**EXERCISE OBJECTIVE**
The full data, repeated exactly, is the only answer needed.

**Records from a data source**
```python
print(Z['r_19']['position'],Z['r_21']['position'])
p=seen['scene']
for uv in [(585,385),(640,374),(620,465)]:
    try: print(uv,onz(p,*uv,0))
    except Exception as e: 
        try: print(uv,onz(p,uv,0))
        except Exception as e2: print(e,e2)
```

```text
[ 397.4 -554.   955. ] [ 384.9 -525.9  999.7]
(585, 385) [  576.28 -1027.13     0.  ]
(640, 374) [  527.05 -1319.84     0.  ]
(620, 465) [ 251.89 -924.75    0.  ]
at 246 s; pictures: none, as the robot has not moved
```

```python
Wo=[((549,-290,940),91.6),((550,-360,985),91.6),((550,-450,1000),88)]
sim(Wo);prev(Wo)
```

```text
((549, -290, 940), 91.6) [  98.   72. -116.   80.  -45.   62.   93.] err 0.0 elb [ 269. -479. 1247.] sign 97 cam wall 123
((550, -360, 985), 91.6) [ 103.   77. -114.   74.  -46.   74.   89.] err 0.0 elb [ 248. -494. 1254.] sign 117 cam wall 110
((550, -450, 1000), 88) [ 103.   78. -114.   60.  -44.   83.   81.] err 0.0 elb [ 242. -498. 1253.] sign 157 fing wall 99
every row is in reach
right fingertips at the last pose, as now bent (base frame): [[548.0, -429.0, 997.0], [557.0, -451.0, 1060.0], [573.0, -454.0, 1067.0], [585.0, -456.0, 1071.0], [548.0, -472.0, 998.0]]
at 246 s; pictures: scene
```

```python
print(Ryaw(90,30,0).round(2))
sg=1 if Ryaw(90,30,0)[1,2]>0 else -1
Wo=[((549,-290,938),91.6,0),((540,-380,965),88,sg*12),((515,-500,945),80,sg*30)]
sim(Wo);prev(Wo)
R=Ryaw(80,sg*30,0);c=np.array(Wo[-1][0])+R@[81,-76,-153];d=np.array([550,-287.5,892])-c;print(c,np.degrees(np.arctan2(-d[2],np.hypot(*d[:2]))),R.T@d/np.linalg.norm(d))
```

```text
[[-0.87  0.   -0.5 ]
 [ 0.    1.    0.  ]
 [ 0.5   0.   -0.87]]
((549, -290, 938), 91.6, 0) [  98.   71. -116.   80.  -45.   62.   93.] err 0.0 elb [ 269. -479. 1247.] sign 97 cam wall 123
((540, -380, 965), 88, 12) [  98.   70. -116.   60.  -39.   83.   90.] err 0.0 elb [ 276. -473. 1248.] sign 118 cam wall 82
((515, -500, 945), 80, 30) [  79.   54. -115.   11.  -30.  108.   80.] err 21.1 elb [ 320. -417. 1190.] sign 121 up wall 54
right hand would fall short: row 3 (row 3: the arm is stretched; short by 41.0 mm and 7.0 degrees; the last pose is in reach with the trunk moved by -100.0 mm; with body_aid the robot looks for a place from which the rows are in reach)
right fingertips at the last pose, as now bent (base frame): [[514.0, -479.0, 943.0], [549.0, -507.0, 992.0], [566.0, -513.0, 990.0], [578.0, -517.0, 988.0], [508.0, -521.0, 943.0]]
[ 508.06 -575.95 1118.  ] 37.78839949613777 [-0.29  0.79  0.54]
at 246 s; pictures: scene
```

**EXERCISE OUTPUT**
```python
print(Z['r_19']['position'],Z['r_21']['position'])
p=seen['scene']
for uv in [(585,385),(640,374),(620,465)]:
    try: print(uv,onz(p,*uv,0))
    except Exception as e: 
        try: print(uv,onz(p,uv,0))
        except Exception as e2: print(e,e2)
```

```text
[ 397.4 -554.   955. ] [ 384.9 -525.9  999.7]
(585, 385) [  576.28 -1027.13     0.  ]
(640, 374) [  527.05 -1319.84     0.  ]
(620, 465) [ 251.89 -924.75    0.  ]
at 246 s; pictures: none, as the robot has not moved
```

```python
Wo=[((549,-290,940),91.6),((550,-360,985),91.6),((550,-450,1000),88)]
sim(Wo);prev(Wo)
```

```text
((549, -290, 940), 91.6) [  98.   72. -116.   80.  -45.   62.   93.] err 0.0 elb [ 269. -479. 1247.] sign 97 cam wall 123
((550, -360, 985), 91.6) [ 103.   77. -114.   74.  -46.   74.   89.] err 0.0 elb [ 248. -494. 1254.] sign 117 cam wall 110
((550, -450, 1000), 88) [ 103.   78. -114.   60.  -44.   83.   81.] err 0.0 elb [ 242. -498. 1253.] sign 157 fing wall 99
every row is in reach
right fingertips at the last pose, as now bent (base frame): [[548.0, -429.0, 997.0], [557.0, -451.0, 1060.0], [573.0, -454.0, 1067.0], [585.0, -456.0, 1071.0], [548.0, -472.0, 998.0]]
at 246 s; pictures: scene
```

```python
print(Ryaw(90,30,0).round(2))
sg=1 if Ryaw(90,30,0)[1,2]>0 else -1
Wo=[((549,-290,938),91.6,0),((540,-380,965),88,sg*12),((515,-500,945),80,sg*30)]
sim(Wo);prev(Wo)
R=Ryaw(80,sg*30,0);c=np.array(Wo[-1][0])+R@[81,-76,-153];d=np.array([550,-287.5,892])-c;print(c,np.degrees(np.arctan2(-d[2],np.hypot(*d[:2]))),R.T@d/np.linalg.norm(d))
```

```text
[[-0.87  0.   -0.5 ]
 [ 0.    1.    0.  ]
 [ 0.5   0.   -0.87]]
((549, -290, 938), 91.6, 0) [  98.   71. -116.   80.  -45.   62.   93.] err 0.0 elb [ 269. -479. 1247.] sign 97 cam wall 123
((540, -380, 965), 88, 12) [  98.   70. -116.   60.  -39.   83.   90.] err 0.0 elb [ 276. -473. 1248.] sign 118 cam wall 82
((515, -500, 945), 80, 30) [  79.   54. -115.   11.  -30.  108.   80.] err 21.1 elb [ 320. -417. 1190.] sign 121 up wall 54
right hand would fall short: row 3 (row 3: the arm is stretched; short by 41.0 mm and 7.0 degrees; the last pose is in reach with the trunk moved by -100.0 mm; with body_aid the robot looks for a place from which the rows are in reach)
right fingertips at the last pose, as now bent (base frame): [[514.0, -479.0, 943.0], [549.0, -507.0, 992.0], [566.0, -513.0, 990.0], [578.0, -517.0, 988.0], [508.0, -521.0, 943.0]]
[ 508.06 -575.95 1118.  ] 37.78839949613777 [-0.29  0.79  0.54]
at 246 s; pictures: scene
```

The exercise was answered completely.